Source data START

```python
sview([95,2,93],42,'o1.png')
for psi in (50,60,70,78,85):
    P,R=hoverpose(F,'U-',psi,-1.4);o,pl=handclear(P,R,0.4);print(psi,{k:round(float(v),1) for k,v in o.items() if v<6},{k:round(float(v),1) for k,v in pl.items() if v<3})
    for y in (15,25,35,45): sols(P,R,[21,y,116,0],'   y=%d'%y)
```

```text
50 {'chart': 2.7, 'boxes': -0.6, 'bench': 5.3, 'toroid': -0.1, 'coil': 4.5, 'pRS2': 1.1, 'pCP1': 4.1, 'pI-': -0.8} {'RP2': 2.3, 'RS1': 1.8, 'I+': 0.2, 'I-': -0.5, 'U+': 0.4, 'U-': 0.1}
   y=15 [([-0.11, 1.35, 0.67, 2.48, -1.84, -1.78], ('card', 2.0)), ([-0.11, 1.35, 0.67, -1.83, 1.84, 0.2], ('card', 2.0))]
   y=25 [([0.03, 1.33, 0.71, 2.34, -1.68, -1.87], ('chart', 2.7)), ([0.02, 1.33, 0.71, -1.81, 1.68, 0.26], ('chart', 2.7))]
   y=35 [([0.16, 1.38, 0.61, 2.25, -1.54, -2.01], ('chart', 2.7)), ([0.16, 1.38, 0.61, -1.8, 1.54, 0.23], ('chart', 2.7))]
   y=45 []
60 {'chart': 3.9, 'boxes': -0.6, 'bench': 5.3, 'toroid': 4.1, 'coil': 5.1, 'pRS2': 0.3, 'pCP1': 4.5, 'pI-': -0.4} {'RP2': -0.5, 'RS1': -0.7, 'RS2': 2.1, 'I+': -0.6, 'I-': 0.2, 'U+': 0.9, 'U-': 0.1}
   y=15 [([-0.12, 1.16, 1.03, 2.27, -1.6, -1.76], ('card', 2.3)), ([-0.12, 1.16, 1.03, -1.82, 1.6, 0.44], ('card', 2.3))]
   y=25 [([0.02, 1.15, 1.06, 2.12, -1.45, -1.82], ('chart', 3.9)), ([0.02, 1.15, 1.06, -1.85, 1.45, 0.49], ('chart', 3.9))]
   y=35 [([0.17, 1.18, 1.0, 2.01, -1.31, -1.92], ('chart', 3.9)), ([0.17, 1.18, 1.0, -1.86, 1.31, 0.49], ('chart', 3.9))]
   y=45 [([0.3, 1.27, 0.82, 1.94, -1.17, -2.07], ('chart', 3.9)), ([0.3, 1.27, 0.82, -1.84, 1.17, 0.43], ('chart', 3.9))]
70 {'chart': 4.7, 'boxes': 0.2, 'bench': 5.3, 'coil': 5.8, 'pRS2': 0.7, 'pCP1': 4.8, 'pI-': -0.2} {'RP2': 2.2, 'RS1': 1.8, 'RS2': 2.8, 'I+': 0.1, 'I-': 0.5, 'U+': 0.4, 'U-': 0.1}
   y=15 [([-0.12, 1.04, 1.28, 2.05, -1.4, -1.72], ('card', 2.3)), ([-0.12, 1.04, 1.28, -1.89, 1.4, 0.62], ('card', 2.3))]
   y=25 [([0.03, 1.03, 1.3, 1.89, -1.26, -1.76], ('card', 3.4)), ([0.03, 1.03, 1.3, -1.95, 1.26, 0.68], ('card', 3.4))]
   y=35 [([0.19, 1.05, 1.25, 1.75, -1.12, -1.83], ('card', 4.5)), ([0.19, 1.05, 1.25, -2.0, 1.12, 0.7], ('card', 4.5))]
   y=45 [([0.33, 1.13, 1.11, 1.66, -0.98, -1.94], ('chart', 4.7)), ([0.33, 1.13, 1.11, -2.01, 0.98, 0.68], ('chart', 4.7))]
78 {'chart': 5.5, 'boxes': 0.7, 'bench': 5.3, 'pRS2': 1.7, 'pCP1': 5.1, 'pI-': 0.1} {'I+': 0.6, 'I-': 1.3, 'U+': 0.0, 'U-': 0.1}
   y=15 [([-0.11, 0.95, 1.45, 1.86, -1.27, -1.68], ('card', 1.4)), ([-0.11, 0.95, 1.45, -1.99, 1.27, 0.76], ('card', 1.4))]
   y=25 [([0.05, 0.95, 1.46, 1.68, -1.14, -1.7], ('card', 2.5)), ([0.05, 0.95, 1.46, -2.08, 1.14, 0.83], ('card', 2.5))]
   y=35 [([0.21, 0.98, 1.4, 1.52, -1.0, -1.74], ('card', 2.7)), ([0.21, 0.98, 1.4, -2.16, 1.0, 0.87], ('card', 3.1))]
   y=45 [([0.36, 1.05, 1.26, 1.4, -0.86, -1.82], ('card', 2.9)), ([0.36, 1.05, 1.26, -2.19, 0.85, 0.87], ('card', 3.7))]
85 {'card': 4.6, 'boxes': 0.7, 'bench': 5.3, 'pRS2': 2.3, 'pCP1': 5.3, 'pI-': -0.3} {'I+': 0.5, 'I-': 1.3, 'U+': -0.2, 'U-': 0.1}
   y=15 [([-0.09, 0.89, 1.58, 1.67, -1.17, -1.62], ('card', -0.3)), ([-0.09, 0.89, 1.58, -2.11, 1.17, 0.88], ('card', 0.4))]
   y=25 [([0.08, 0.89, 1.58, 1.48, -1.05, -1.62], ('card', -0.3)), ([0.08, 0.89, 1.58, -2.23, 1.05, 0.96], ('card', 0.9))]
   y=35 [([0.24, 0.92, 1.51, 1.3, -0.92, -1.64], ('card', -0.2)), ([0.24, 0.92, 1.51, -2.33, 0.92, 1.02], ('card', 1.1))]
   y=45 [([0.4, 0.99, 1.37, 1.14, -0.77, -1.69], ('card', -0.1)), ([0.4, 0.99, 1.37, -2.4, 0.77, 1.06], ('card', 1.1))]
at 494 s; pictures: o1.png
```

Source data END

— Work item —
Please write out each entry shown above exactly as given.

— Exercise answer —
```python
sview([95,2,93],42,'o1.png')
for psi in (50,60,70,78,85):
    P,R=hoverpose(F,'U-',psi,-1.4);o,pl=handclear(P,R,0.4);print(psi,{k:round(float(v),1) for k,v in o.items() if v<6},{k:round(float(v),1) for k,v in pl.items() if v<3})
    for y in (15,25,35,45): sols(P,R,[21,y,116,0],'   y=%d'%y)
```

```text
50 {'chart': 2.7, 'boxes': -0.6, 'bench': 5.3, 'toroid': -0.1, 'coil': 4.5, 'pRS2': 1.1, 'pCP1': 4.1, 'pI-': -0.8} {'RP2': 2.3, 'RS1': 1.8, 'I+': 0.2, 'I-': -0.5, 'U+': 0.4, 'U-': 0.1}
   y=15 [([-0.11, 1.35, 0.67, 2.48, -1.84, -1.78], ('card', 2.0)), ([-0.11, 1.35, 0.67, -1.83, 1.84, 0.2], ('card', 2.0))]
   y=25 [([0.03, 1.33, 0.71, 2.34, -1.68, -1.87], ('chart', 2.7)), ([0.02, 1.33, 0.71, -1.81, 1.68, 0.26], ('chart', 2.7))]
   y=35 [([0.16, 1.38, 0.61, 2.25, -1.54, -2.01], ('chart', 2.7)), ([0.16, 1.38, 0.61, -1.8, 1.54, 0.23], ('chart', 2.7))]
   y=45 []
60 {'chart': 3.9, 'boxes': -0.6, 'bench': 5.3, 'toroid': 4.1, 'coil': 5.1, 'pRS2': 0.3, 'pCP1': 4.5, 'pI-': -0.4} {'RP2': -0.5, 'RS1': -0.7, 'RS2': 2.1, 'I+': -0.6, 'I-': 0.2, 'U+': 0.9, 'U-': 0.1}
   y=15 [([-0.12, 1.16, 1.03, 2.27, -1.6, -1.76], ('card', 2.3)), ([-0.12, 1.16, 1.03, -1.82, 1.6, 0.44], ('card', 2.3))]
   y=25 [([0.02, 1.15, 1.06, 2.12, -1.45, -1.82], ('chart', 3.9)), ([0.02, 1.15, 1.06, -1.85, 1.45, 0.49], ('chart', 3.9))]
   y=35 [([0.17, 1.18, 1.0, 2.01, -1.31, -1.92], ('chart', 3.9)), ([0.17, 1.18, 1.0, -1.86, 1.31, 0.49], ('chart', 3.9))]
   y=45 [([0.3, 1.27, 0.82, 1.94, -1.17, -2.07], ('chart', 3.9)), ([0.3, 1.27, 0.82, -1.84, 1.17, 0.43], ('chart', 3.9))]
70 {'chart': 4.7, 'boxes': 0.2, 'bench': 5.3, 'coil': 5.8, 'pRS2': 0.7, 'pCP1': 4.8, 'pI-': -0.2} {'RP2': 2.2, 'RS1': 1.8, 'RS2': 2.8, 'I+': 0.1, 'I-': 0.5, 'U+': 0.4, 'U-': 0.1}
   y=15 [([-0.12, 1.04, 1.28, 2.05, -1.4, -1.72], ('card', 2.3)), ([-0.12, 1.04, 1.28, -1.89, 1.4, 0.62], ('card', 2.3))]
   y=25 [([0.03, 1.03, 1.3, 1.89, -1.26, -1.76], ('card', 3.4)), ([0.03, 1.03, 1.3, -1.95, 1.26, 0.68], ('card', 3.4))]
   y=35 [([0.19, 1.05, 1.25, 1.75, -1.12, -1.83], ('card', 4.5)), ([0.19, 1.05, 1.25, -2.0, 1.12, 0.7], ('card', 4.5))]
   y=45 [([0.33, 1.13, 1.11, 1.66, -0.98, -1.94], ('chart', 4.7)), ([0.33, 1.13, 1.11, -2.01, 0.98, 0.68], ('chart', 4.7))]
78 {'chart': 5.5, 'boxes': 0.7, 'bench': 5.3, 'pRS2': 1.7, 'pCP1': 5.1, 'pI-': 0.1} {'I+': 0.6, 'I-': 1.3, 'U+': 0.0, 'U-': 0.1}
   y=15 [([-0.11, 0.95, 1.45, 1.86, -1.27, -1.68], ('card', 1.4)), ([-0.11, 0.95, 1.45, -1.99, 1.27, 0.76], ('card', 1.4))]
   y=25 [([0.05, 0.95, 1.46, 1.68, -1.14, -1.7], ('card', 2.5)), ([0.05, 0.95, 1.46, -2.08, 1.14, 0.83], ('card', 2.5))]
   y=35 [([0.21, 0.98, 1.4, 1.52, -1.0, -1.74], ('card', 2.7)), ([0.21, 0.98, 1.4, -2.16, 1.0, 0.87], ('card', 3.1))]
   y=45 [([0.36, 1.05, 1.26, 1.4, -0.86, -1.82], ('card', 2.9)), ([0.36, 1.05, 1.26, -2.19, 0.85, 0.87], ('card', 3.7))]
85 {'card': 4.6, 'boxes': 0.7, 'bench': 5.3, 'pRS2': 2.3, 'pCP1': 5.3, 'pI-': -0.3} {'I+': 0.5, 'I-': 1.3, 'U+': -0.2, 'U-': 0.1}
   y=15 [([-0.09, 0.89, 1.58, 1.67, -1.17, -1.62], ('card', -0.3)), ([-0.09, 0.89, 1.58, -2.11, 1.17, 0.88], ('card', 0.4))]
   y=25 [([0.08, 0.89, 1.58, 1.48, -1.05, -1.62], ('card', -0.3)), ([0.08, 0.89, 1.58, -2.23, 1.05, 0.96], ('card', 0.9))]
   y=35 [([0.24, 0.92, 1.51, 1.3, -0.92, -1.64], ('card', -0.2)), ([0.24, 0.92, 1.51, -2.33, 0.92, 1.02], ('card', 1.1))]
   y=45 [([0.4, 0.99, 1.37, 1.14, -0.77, -1.69], ('card', -0.1)), ([0.4, 0.99, 1.37, -2.4, 0.77, 1.06], ('card', 1.1))]
at 494 s; pictures: o1.png
```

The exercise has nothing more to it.